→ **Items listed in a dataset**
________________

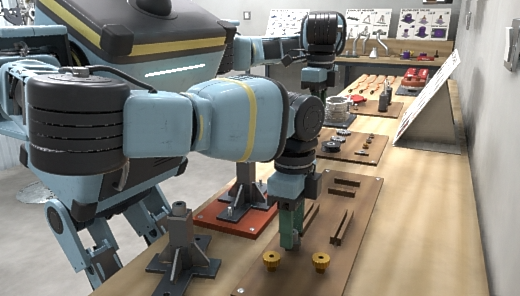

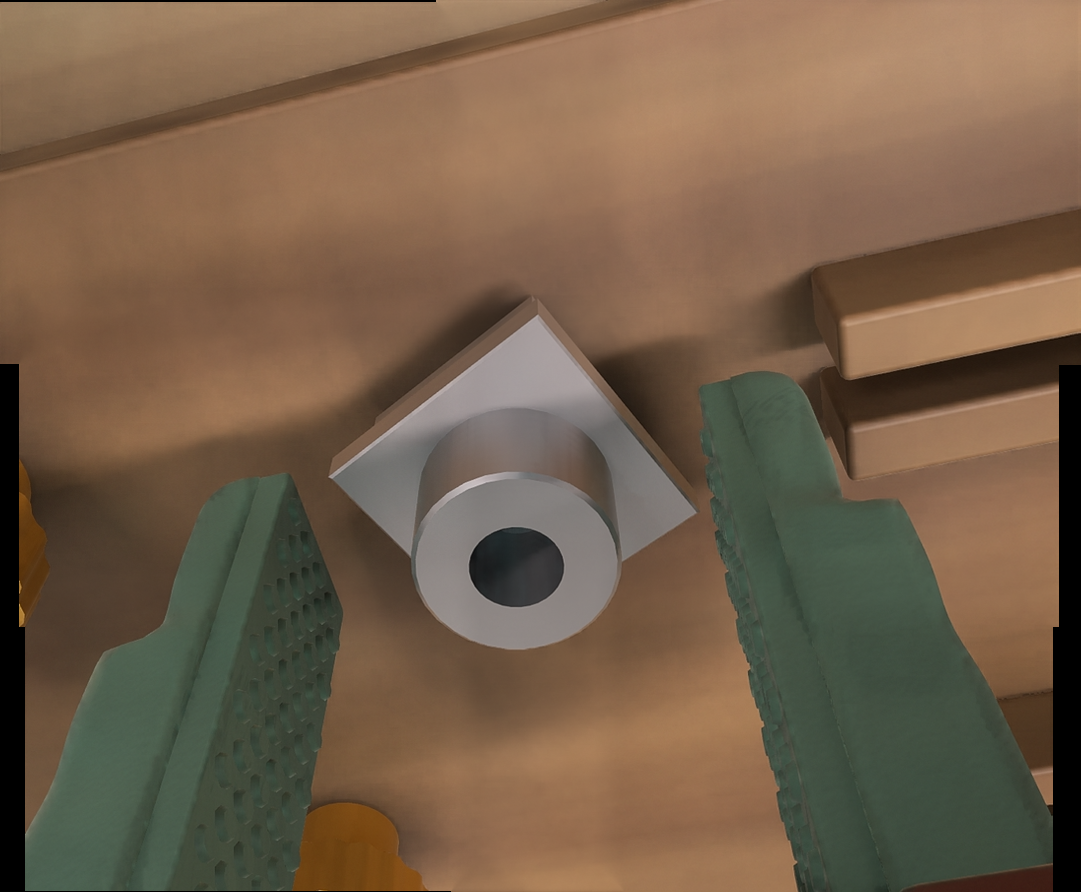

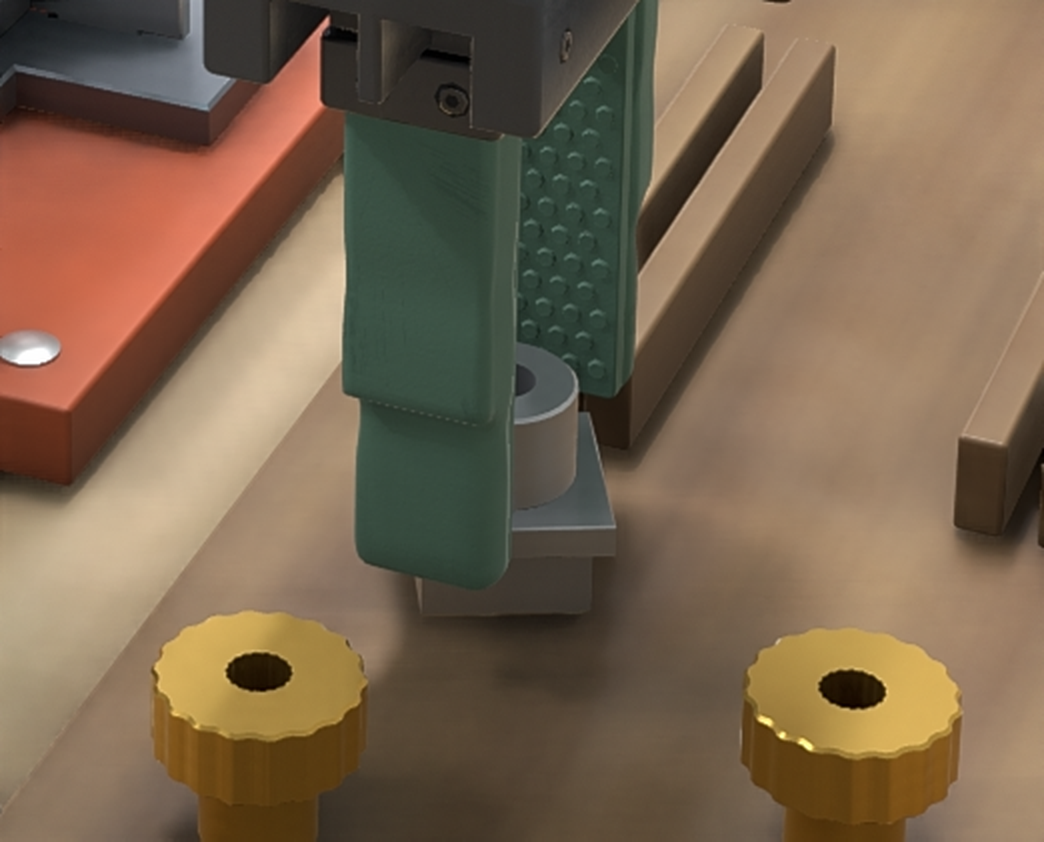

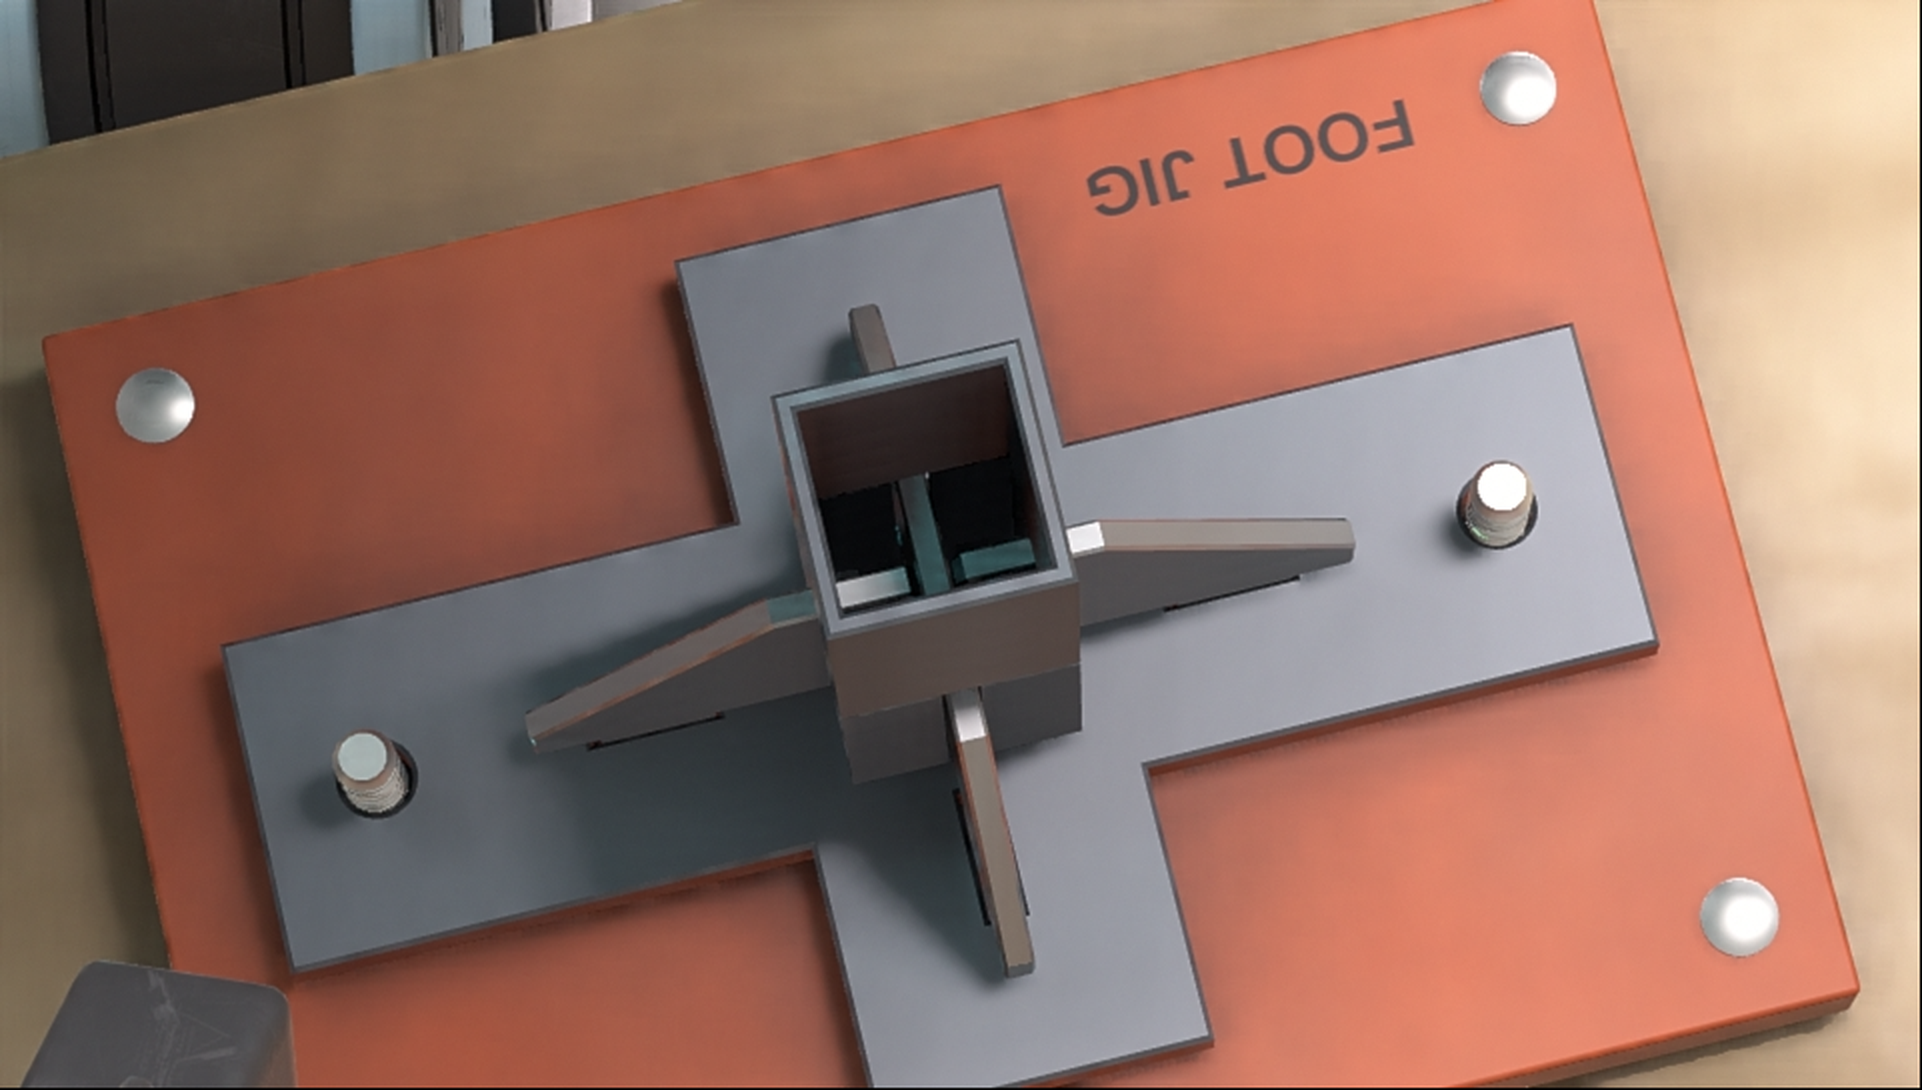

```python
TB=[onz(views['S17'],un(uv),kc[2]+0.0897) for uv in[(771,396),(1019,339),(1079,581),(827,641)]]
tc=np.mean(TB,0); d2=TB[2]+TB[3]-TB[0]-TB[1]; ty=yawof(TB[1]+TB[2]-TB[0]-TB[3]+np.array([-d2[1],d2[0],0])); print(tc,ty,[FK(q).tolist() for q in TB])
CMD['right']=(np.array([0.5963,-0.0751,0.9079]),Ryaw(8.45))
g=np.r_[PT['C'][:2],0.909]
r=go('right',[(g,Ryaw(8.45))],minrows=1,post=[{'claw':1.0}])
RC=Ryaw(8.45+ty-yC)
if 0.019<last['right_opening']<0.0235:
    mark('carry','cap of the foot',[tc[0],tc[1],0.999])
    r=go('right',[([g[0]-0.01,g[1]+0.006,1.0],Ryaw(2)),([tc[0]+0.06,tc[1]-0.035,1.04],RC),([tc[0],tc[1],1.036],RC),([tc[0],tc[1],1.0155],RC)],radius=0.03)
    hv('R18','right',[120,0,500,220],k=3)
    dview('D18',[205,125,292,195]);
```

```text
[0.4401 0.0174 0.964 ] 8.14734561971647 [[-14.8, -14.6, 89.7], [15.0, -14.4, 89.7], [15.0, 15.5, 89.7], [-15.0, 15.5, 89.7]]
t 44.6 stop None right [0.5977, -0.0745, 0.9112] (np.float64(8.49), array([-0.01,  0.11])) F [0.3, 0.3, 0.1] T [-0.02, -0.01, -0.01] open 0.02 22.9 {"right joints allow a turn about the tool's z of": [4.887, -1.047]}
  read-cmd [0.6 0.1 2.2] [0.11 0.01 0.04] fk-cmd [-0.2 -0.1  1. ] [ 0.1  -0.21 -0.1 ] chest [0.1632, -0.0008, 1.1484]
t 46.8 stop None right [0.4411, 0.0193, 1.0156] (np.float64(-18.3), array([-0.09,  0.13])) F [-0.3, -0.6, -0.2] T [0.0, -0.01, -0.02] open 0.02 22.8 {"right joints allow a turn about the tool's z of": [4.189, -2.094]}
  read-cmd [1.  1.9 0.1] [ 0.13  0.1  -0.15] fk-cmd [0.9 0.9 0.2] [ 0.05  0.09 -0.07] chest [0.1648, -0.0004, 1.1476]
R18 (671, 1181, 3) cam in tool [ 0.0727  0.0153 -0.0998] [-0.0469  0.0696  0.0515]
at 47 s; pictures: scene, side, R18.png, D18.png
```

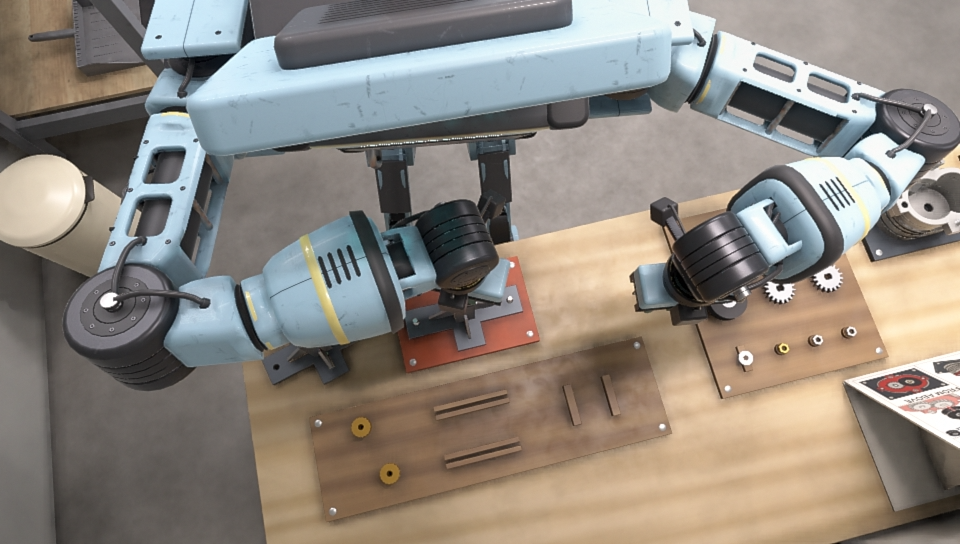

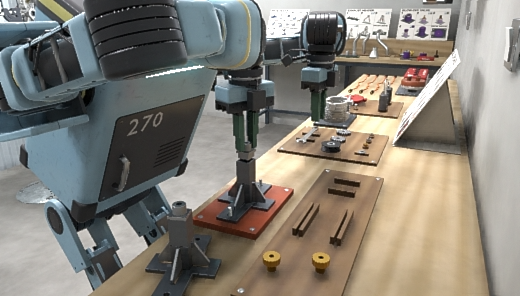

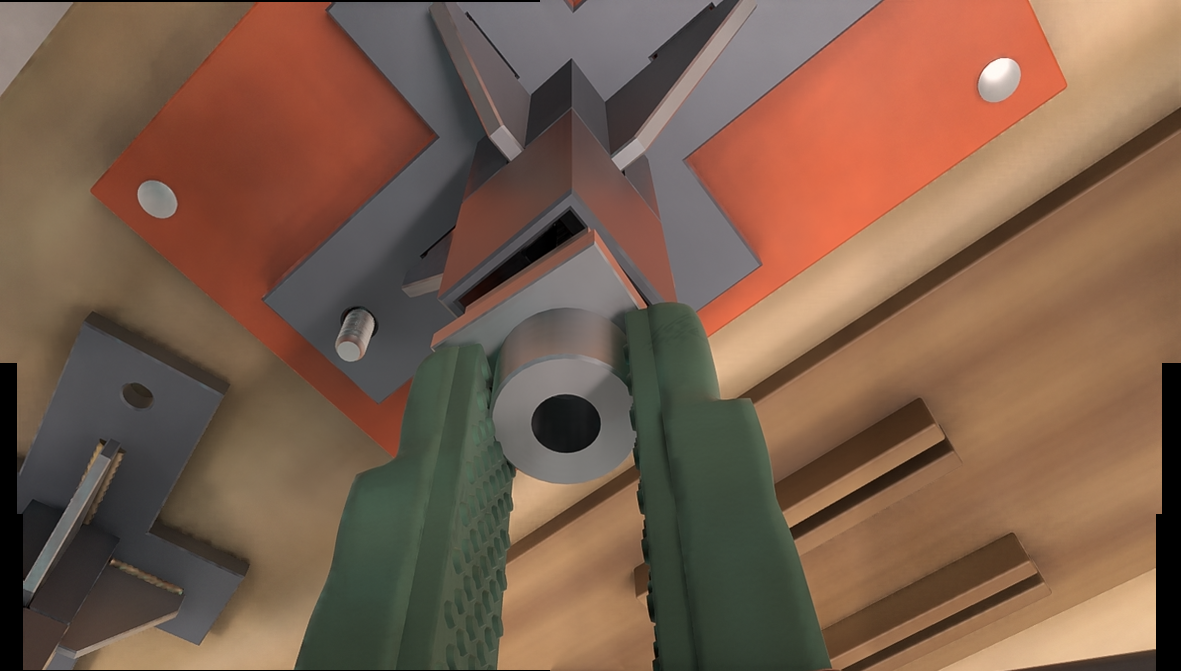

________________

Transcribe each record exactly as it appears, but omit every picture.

```python
TB=[onz(views['S17'],un(uv),kc[2]+0.0897) for uv in[(771,396),(1019,339),(1079,581),(827,641)]]
tc=np.mean(TB,0); d2=TB[2]+TB[3]-TB[0]-TB[1]; ty=yawof(TB[1]+TB[2]-TB[0]-TB[3]+np.array([-d2[1],d2[0],0])); print(tc,ty,[FK(q).tolist() for q in TB])
CMD['right']=(np.array([0.5963,-0.0751,0.9079]),Ryaw(8.45))
g=np.r_[PT['C'][:2],0.909]
r=go('right',[(g,Ryaw(8.45))],minrows=1,post=[{'claw':1.0}])
RC=Ryaw(8.45+ty-yC)
if 0.019<last['right_opening']<0.0235:
    mark('carry','cap of the foot',[tc[0],tc[1],0.999])
    r=go('right',[([g[0]-0.01,g[1]+0.006,1.0],Ryaw(2)),([tc[0]+0.06,tc[1]-0.035,1.04],RC),([tc[0],tc[1],1.036],RC),([tc[0],tc[1],1.0155],RC)],radius=0.03)
    hv('R18','right',[120,0,500,220],k=3)
    dview('D18',[205,125,292,195]);
```

```text
[0.4401 0.0174 0.964 ] 8.14734561971647 [[-14.8, -14.6, 89.7], [15.0, -14.4, 89.7], [15.0, 15.5, 89.7], [-15.0, 15.5, 89.7]]
t 44.6 stop None right [0.5977, -0.0745, 0.9112] (np.float64(8.49), array([-0.01,  0.11])) F [0.3, 0.3, 0.1] T [-0.02, -0.01, -0.01] open 0.02 22.9 {"right joints allow a turn about the tool's z of": [4.887, -1.047]}
  read-cmd [0.6 0.1 2.2] [0.11 0.01 0.04] fk-cmd [-0.2 -0.1  1. ] [ 0.1  -0.21 -0.1 ] chest [0.1632, -0.0008, 1.1484]
t 46.8 stop None right [0.4411, 0.0193, 1.0156] (np.float64(-18.3), array([-0.09,  0.13])) F [-0.3, -0.6, -0.2] T [0.0, -0.01, -0.02] open 0.02 22.8 {"right joints allow a turn about the tool's z of": [4.189, -2.094]}
  read-cmd [1.  1.9 0.1] [ 0.13  0.1  -0.15] fk-cmd [0.9 0.9 0.2] [ 0.05  0.09 -0.07] chest [0.1648, -0.0004, 1.1476]
R18 (671, 1181, 3) cam in tool [ 0.0727  0.0153 -0.0998] [-0.0469  0.0696  0.0515]
at 47 s; pictures: scene, side, R18.png, D18.png
```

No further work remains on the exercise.